The Musical Theory of Icy Sidewalks

If you don’t C-sharp, you’ll B-flat.

16 Responses to “The Musical Theory of Icy Sidewalks”

  1. Joshua Lee Says:

    You should be thrown off a clef for that one.

  2. Head Geek Says:

    A bass accusation. I treble in my boots!

  3. Joshua Lee Says:

    The volume of your complaint misses the key point.

  4. Head Geek Says:

    I’ll keep trumpeting it until you take note.

  5. Joshua Lee Says:

    I’m guitar-ed of it already….

  6. Head Geek Says:

    Tough. I’m going to keep harping on it until I’ve drummed it in.

  7. Joshua Lee Says:

    Tuba-d puns per line? How can I meter that quota?

  8. Head Geek Says:

    String-ing me along? Quit fiddling around, you know the (musical) score. :-)

  9. Joshua Lee Says:

    No need to get violin-t or to fret.

  10. Head Geek Says:

    Why wood(wind) I? I just want you to pipe down, if not stop entirely — do you reed me?

  11. Joshua Lee Says:

    I won’t even half-stop, even more so a full rest.
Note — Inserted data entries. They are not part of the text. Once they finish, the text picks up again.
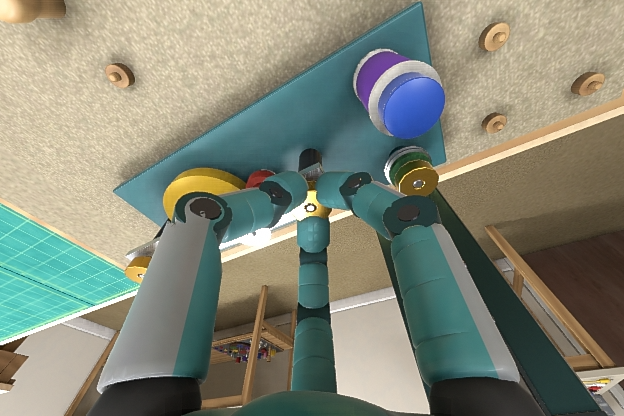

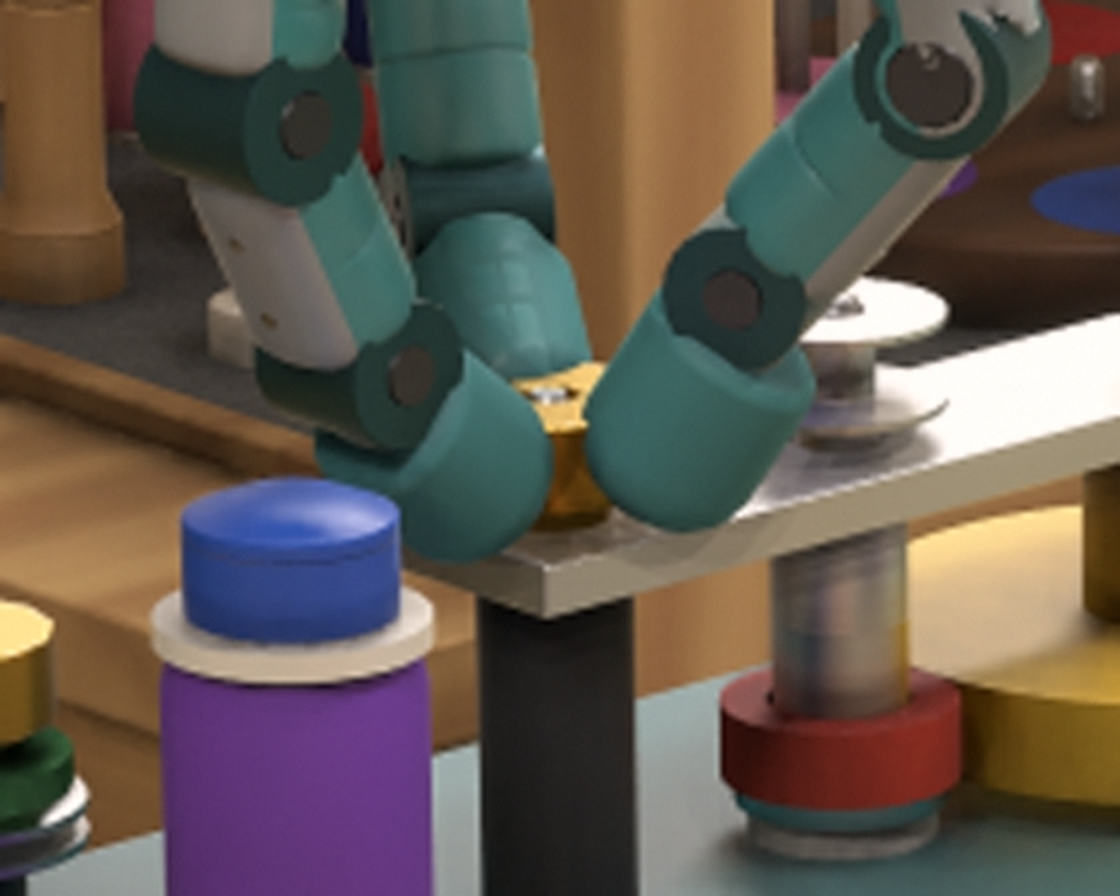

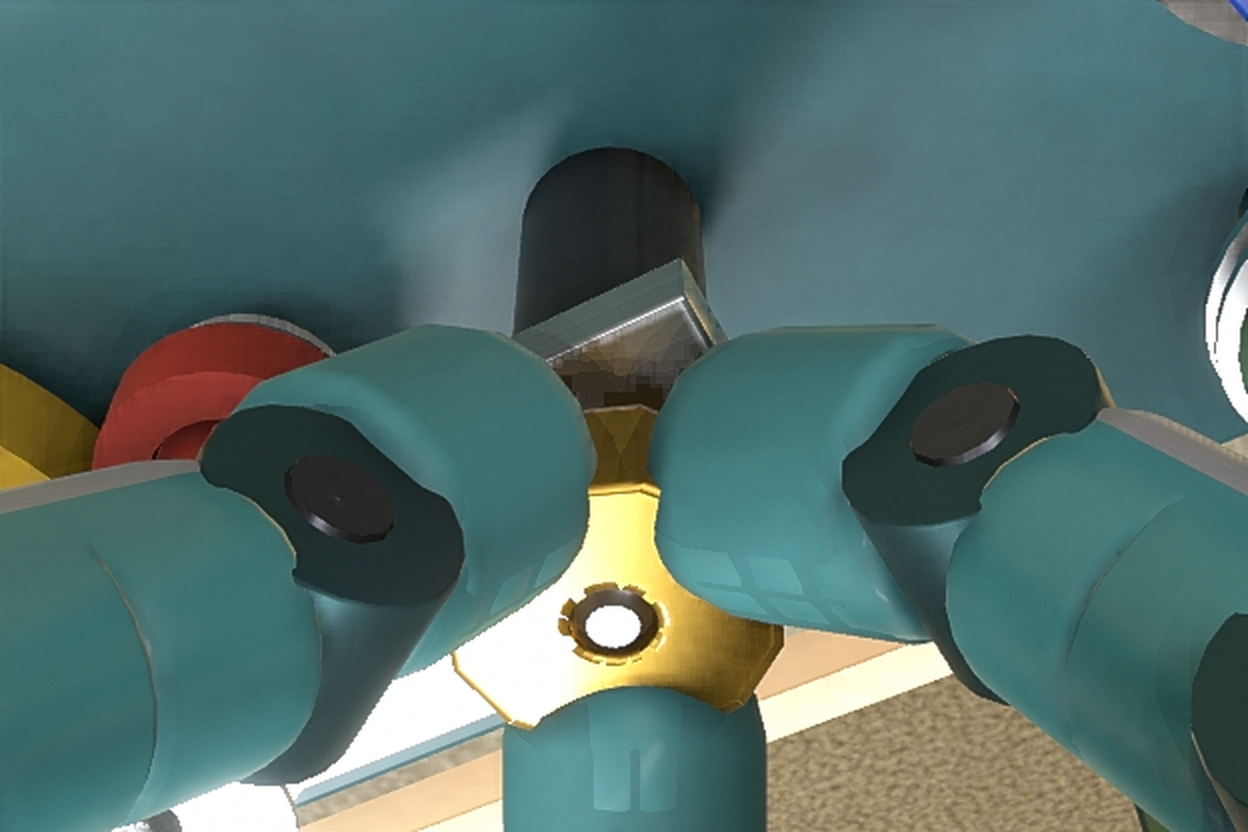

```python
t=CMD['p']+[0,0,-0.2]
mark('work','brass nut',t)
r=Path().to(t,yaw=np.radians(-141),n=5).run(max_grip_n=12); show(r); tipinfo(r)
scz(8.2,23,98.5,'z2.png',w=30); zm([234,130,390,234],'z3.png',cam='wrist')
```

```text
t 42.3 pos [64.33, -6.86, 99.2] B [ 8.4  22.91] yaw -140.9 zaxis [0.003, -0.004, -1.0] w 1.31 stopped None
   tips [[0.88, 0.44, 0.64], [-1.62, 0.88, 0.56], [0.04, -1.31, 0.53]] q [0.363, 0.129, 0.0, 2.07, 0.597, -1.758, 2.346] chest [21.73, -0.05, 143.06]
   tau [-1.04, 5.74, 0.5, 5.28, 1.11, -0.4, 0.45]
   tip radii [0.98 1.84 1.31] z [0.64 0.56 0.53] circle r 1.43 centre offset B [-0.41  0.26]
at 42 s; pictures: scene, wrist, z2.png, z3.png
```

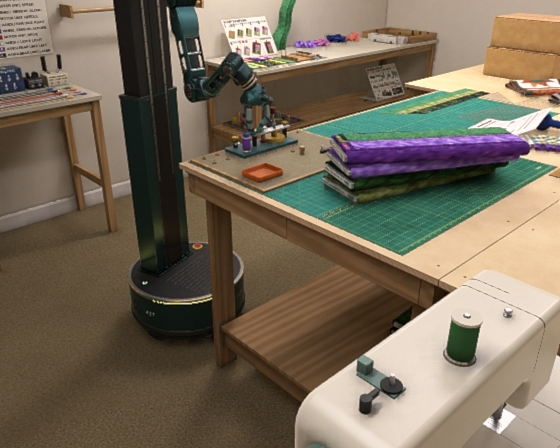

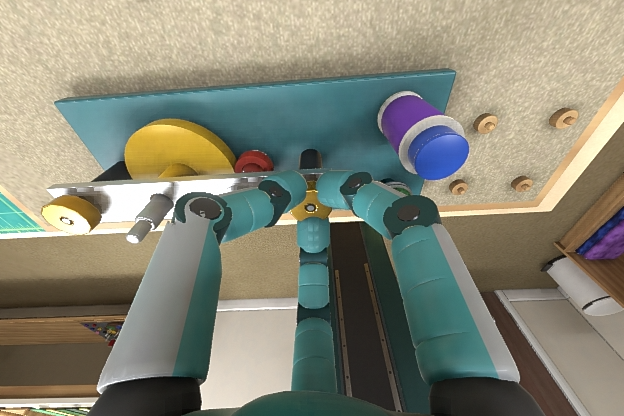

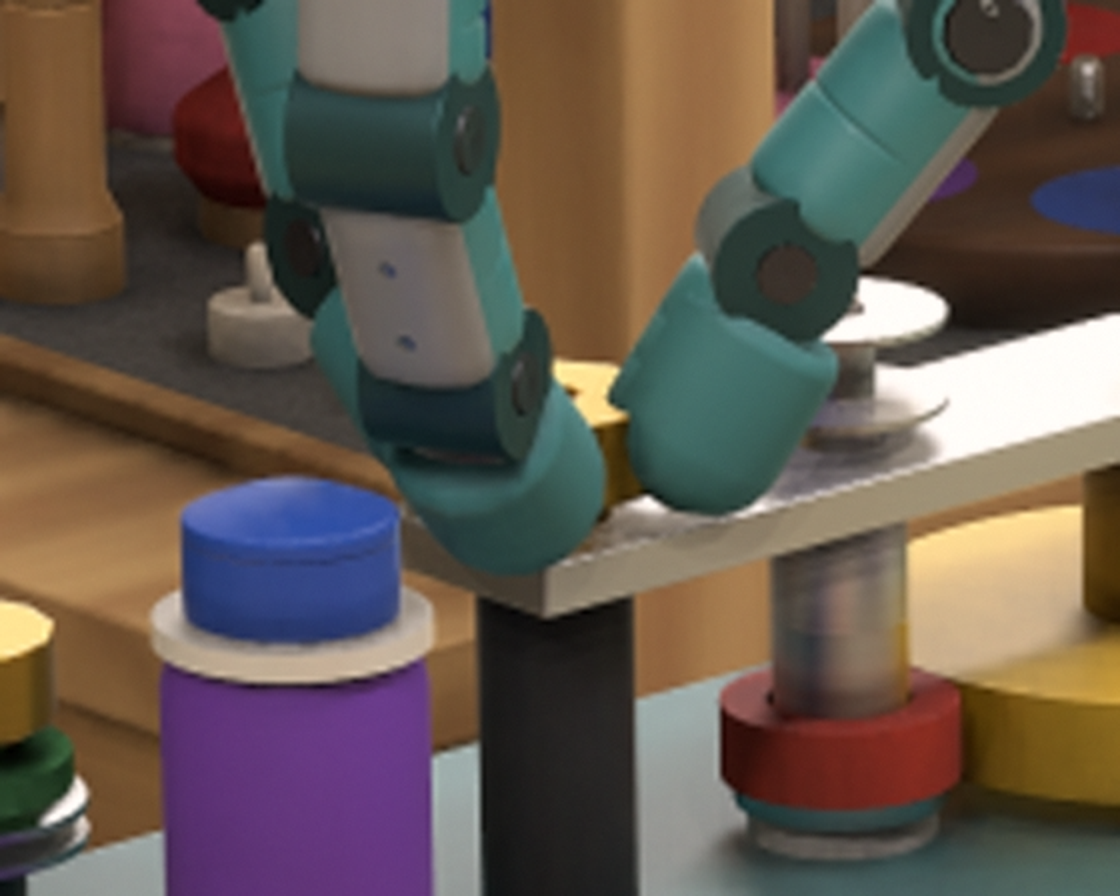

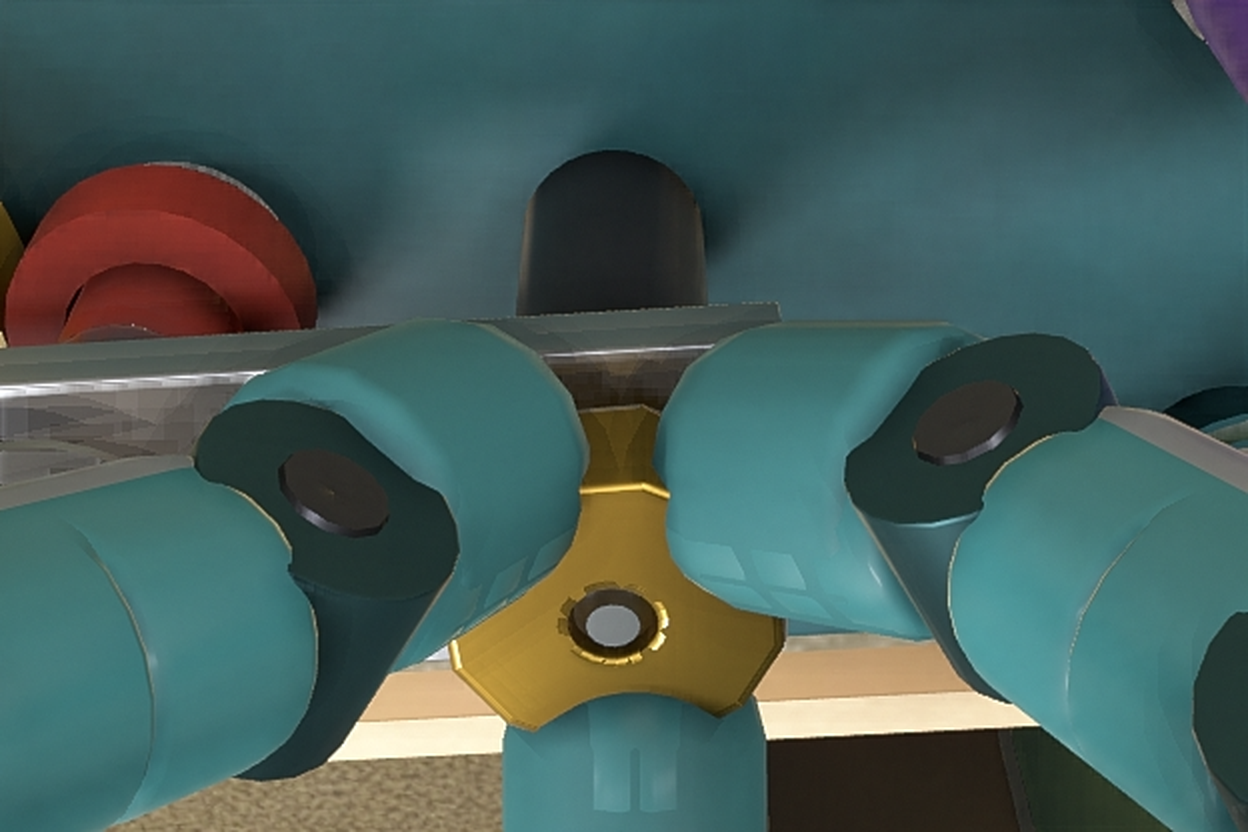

Who do you think you are, top brass?

  12. Head Geek Says:

    That’s right, I sit in the first chair, so don’t horn in on my turf. But it’s time for lunch now… would you like a drumstick? I snared a fish too, but watch out for the (trom)bones. Oops… ’scuse me, I’ve got to go answer the (xylo)phone.

  13. Head Geek Says:

    (It’s a tune-a fish, of course. ;-) )

  14. Joshua Lee Says:

    Uncle!

  15. Head Geek Says:

    :-p

  16. Joshua Lee Says:

    In 7th heaven, are we?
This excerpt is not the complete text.